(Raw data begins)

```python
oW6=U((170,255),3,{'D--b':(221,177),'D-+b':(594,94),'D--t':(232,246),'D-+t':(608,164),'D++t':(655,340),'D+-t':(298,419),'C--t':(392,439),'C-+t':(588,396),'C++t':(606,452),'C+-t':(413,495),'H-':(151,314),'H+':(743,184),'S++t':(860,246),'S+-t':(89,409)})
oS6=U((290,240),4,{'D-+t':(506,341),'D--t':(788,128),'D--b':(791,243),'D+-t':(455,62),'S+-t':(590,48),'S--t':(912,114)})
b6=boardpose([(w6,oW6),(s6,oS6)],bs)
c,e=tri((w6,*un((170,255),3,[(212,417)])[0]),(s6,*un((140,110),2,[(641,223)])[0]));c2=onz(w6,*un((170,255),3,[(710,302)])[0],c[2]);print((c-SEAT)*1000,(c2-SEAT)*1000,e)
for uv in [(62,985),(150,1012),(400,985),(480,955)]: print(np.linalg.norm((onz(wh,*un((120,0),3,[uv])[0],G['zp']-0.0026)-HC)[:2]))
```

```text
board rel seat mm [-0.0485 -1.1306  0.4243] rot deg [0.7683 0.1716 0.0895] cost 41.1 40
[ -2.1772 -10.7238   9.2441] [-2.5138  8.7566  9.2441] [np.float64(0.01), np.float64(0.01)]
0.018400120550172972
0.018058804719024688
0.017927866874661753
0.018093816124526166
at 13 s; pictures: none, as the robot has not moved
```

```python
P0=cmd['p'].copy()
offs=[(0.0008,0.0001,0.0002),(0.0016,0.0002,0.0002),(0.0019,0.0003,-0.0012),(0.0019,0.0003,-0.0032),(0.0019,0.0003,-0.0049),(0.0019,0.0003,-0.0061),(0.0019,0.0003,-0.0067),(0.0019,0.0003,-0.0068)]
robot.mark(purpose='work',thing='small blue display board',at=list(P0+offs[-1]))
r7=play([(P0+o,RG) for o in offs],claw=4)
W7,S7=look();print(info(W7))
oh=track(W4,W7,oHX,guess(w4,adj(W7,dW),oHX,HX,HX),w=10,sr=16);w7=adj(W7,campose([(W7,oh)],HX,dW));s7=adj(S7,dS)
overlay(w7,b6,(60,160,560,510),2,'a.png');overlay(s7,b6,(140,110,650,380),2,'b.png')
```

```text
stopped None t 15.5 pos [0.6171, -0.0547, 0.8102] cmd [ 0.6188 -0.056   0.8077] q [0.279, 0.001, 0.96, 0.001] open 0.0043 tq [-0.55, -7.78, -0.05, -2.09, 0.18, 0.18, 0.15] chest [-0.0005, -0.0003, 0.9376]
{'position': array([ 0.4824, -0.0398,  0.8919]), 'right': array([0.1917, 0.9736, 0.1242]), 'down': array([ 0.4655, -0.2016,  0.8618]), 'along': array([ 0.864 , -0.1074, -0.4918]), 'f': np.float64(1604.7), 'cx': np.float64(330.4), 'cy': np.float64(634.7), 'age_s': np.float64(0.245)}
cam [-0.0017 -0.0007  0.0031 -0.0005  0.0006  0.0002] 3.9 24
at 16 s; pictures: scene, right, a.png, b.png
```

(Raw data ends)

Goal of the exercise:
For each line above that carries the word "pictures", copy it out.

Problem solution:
at 13 s; pictures: none, as the robot has not moved
at 16 s; pictures: scene, right, a.png, b.png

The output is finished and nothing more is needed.